Since CRISPR’S discovery, scientists around the world have been finding new ways to apply gene editing to plants and animals. Here are some of the developments Doudna tracks in A Crack in Creation.
Researchers at South Carolina’s Clemson University are employing CRISPR to create citrus trees that are resistant to a disease known as Huanglongbing, or citrus greening, which has devastated the country’s industry over the past decade.
Using a gene-editing tool called TALEN, Minneapolisbased Calyxt has developed soybeans with “an overall fat profile similar to that of olive oil,” Doudna writes. The company plans to launch commercial soybean oil next year.
The University of Missouri has bred pigs that are resistant to porcine reproductive and respiratory syndrome. “The virus costs U.S. pork producers more than $500 million annually,” Doudna writes, “and reduces production by 15%.”

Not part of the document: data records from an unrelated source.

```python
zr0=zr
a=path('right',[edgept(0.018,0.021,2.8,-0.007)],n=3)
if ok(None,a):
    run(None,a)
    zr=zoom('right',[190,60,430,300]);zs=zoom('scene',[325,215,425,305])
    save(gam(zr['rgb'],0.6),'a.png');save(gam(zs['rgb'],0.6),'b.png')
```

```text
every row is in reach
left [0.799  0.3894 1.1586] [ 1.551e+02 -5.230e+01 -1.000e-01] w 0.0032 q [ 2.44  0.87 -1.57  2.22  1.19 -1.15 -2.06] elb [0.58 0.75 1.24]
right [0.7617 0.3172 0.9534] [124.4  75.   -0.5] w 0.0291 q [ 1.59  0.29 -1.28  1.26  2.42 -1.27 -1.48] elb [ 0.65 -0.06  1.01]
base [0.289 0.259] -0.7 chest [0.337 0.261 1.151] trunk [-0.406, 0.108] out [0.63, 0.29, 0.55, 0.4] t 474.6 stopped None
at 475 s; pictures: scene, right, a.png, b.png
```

Chinese scientists have applied CRISPR to suppress the gene that controls hair growth in Shanbei goats, prized for their cashmere wool. The enhanced goats produce a third more fur than their counterparts.
Researchers in China are harnessing CRISPR to create monkeys that mimic human conditions and diseases, from muscular dystrophy to cancer, which would allow “scientists to hunt for disease cures without endangering human lives,” Doudna writes.
A team in Australia is exploring ways to rewrite the chicken genome to eliminate the proteins that cause egg allergies in humans. The new eggs could be used in foods and vaccines.